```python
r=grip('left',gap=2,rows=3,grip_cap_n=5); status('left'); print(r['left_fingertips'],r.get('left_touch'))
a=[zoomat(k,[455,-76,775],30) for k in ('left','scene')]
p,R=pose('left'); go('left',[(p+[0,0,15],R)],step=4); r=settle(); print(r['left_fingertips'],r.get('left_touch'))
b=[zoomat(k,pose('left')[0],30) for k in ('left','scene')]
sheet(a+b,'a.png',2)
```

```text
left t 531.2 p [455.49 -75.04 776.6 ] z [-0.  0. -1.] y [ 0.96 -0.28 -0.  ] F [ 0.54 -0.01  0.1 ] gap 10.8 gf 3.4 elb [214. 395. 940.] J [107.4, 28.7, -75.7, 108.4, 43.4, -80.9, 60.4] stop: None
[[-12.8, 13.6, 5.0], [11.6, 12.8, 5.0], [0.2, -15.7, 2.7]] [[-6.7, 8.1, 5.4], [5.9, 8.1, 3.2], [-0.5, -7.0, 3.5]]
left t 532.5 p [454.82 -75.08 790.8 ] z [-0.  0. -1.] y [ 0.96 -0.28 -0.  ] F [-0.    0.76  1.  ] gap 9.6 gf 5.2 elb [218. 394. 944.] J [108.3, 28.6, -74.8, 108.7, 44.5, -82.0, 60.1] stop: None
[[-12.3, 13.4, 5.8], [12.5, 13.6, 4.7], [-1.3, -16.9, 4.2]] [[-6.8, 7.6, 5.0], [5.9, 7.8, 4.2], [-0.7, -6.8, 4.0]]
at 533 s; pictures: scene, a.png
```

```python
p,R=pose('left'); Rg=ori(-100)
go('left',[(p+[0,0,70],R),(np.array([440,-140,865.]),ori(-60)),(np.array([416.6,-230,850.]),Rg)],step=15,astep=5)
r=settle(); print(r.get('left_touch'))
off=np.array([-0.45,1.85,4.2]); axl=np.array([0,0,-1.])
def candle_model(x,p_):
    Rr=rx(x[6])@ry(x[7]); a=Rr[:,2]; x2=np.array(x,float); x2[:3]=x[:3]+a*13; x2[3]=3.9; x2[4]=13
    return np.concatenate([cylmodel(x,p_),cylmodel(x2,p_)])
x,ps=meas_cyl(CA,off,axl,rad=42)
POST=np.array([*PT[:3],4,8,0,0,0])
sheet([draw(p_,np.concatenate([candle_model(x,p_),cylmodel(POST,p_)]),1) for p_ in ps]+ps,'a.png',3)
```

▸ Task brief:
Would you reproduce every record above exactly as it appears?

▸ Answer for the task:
```python
r=grip('left',gap=2,rows=3,grip_cap_n=5); status('left'); print(r['left_fingertips'],r.get('left_touch'))
a=[zoomat(k,[455,-76,775],30) for k in ('left','scene')]
p,R=pose('left'); go('left',[(p+[0,0,15],R)],step=4); r=settle(); print(r['left_fingertips'],r.get('left_touch'))
b=[zoomat(k,pose('left')[0],30) for k in ('left','scene')]
sheet(a+b,'a.png',2)
```

```text
left t 531.2 p [455.49 -75.04 776.6 ] z [-0.  0. -1.] y [ 0.96 -0.28 -0.  ] F [ 0.54 -0.01  0.1 ] gap 10.8 gf 3.4 elb [214. 395. 940.] J [107.4, 28.7, -75.7, 108.4, 43.4, -80.9, 60.4] stop: None
[[-12.8, 13.6, 5.0], [11.6, 12.8, 5.0], [0.2, -15.7, 2.7]] [[-6.7, 8.1, 5.4], [5.9, 8.1, 3.2], [-0.5, -7.0, 3.5]]
left t 532.5 p [454.82 -75.08 790.8 ] z [-0.  0. -1.] y [ 0.96 -0.28 -0.  ] F [-0.    0.76  1.  ] gap 9.6 gf 5.2 elb [218. 394. 944.] J [108.3, 28.6, -74.8, 108.7, 44.5, -82.0, 60.1] stop: None
[[-12.3, 13.4, 5.8], [12.5, 13.6, 4.7], [-1.3, -16.9, 4.2]] [[-6.8, 7.6, 5.0], [5.9, 7.8, 4.2], [-0.7, -6.8, 4.0]]
at 533 s; pictures: scene, a.png
```

```python
p,R=pose('left'); Rg=ori(-100)
go('left',[(p+[0,0,70],R),(np.array([440,-140,865.]),ori(-60)),(np.array([416.6,-230,850.]),Rg)],step=15,astep=5)
r=settle(); print(r.get('left_touch'))
off=np.array([-0.45,1.85,4.2]); axl=np.array([0,0,-1.])
def candle_model(x,p_):
    Rr=rx(x[6])@ry(x[7]); a=Rr[:,2]; x2=np.array(x,float); x2[:3]=x[:3]+a*13; x2[3]=3.9; x2[4]=13
    return np.concatenate([cylmodel(x,p_),cylmodel(x2,p_)])
x,ps=meas_cyl(CA,off,axl,rad=42)
POST=np.array([*PT[:3],4,8,0,0,0])
sheet([draw(p_,np.concatenate([candle_model(x,p_),cylmodel(POST,p_)]),1) for p_ in ps]+ps,'a.png',3)
```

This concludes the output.